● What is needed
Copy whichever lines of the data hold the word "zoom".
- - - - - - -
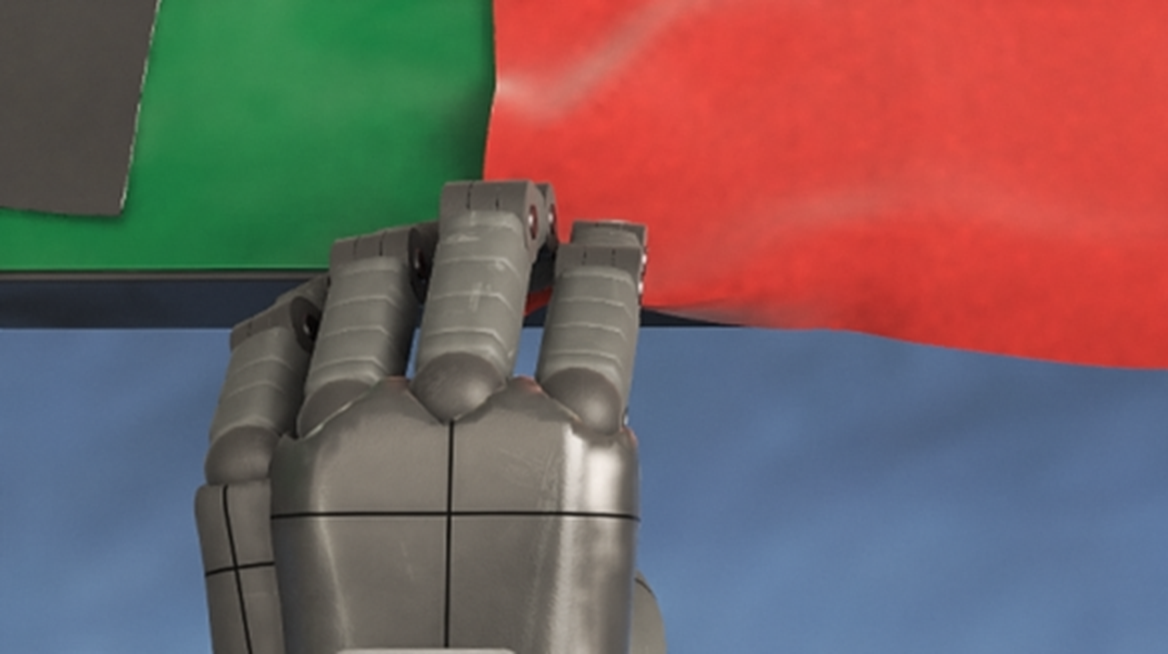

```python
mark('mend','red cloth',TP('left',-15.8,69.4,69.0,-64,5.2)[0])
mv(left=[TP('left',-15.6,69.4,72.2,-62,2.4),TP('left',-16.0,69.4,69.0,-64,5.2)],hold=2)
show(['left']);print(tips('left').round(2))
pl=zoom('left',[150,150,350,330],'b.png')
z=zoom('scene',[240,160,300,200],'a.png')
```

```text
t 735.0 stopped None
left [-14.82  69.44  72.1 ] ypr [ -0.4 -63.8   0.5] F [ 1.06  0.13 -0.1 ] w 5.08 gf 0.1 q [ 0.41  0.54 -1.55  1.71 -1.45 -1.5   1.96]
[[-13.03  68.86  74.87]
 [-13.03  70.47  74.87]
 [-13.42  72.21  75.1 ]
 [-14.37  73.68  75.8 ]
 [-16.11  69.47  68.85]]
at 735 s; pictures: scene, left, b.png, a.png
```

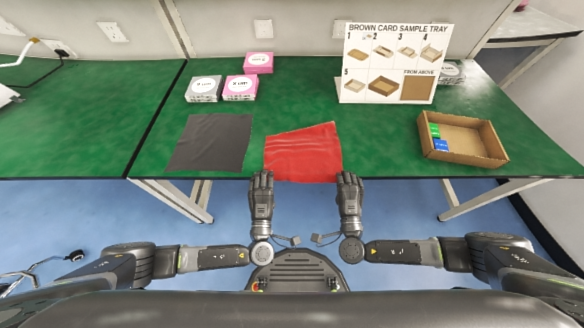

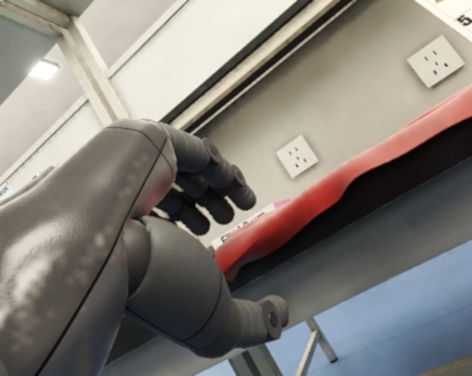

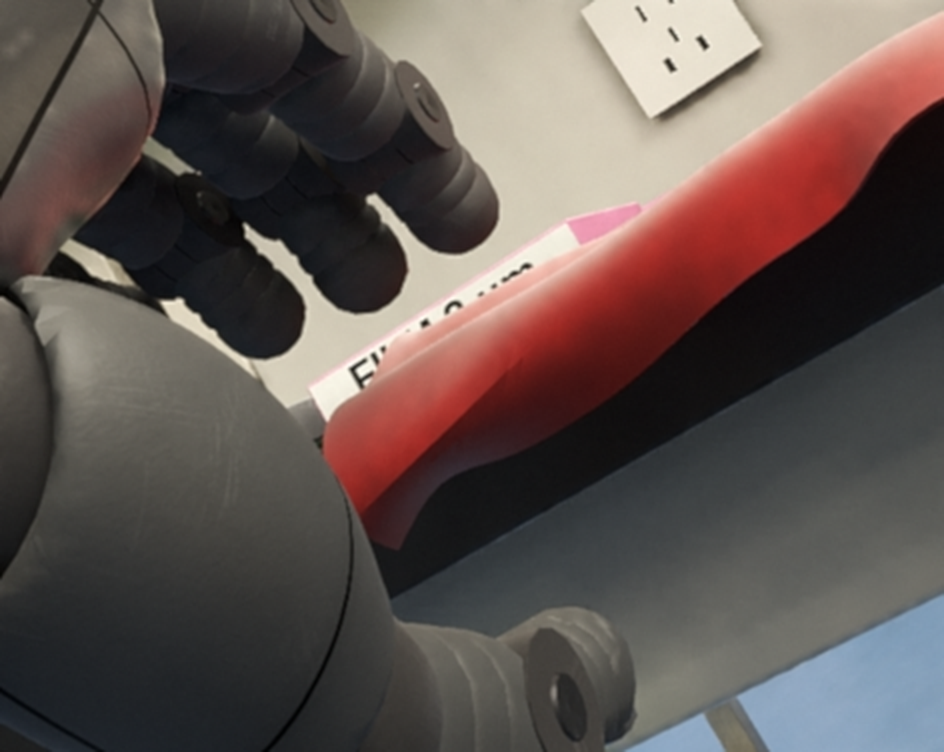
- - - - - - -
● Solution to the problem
pl=zoom('left',[150,150,350,330],'b.png')
z=zoom('scene',[240,160,300,200],'a.png')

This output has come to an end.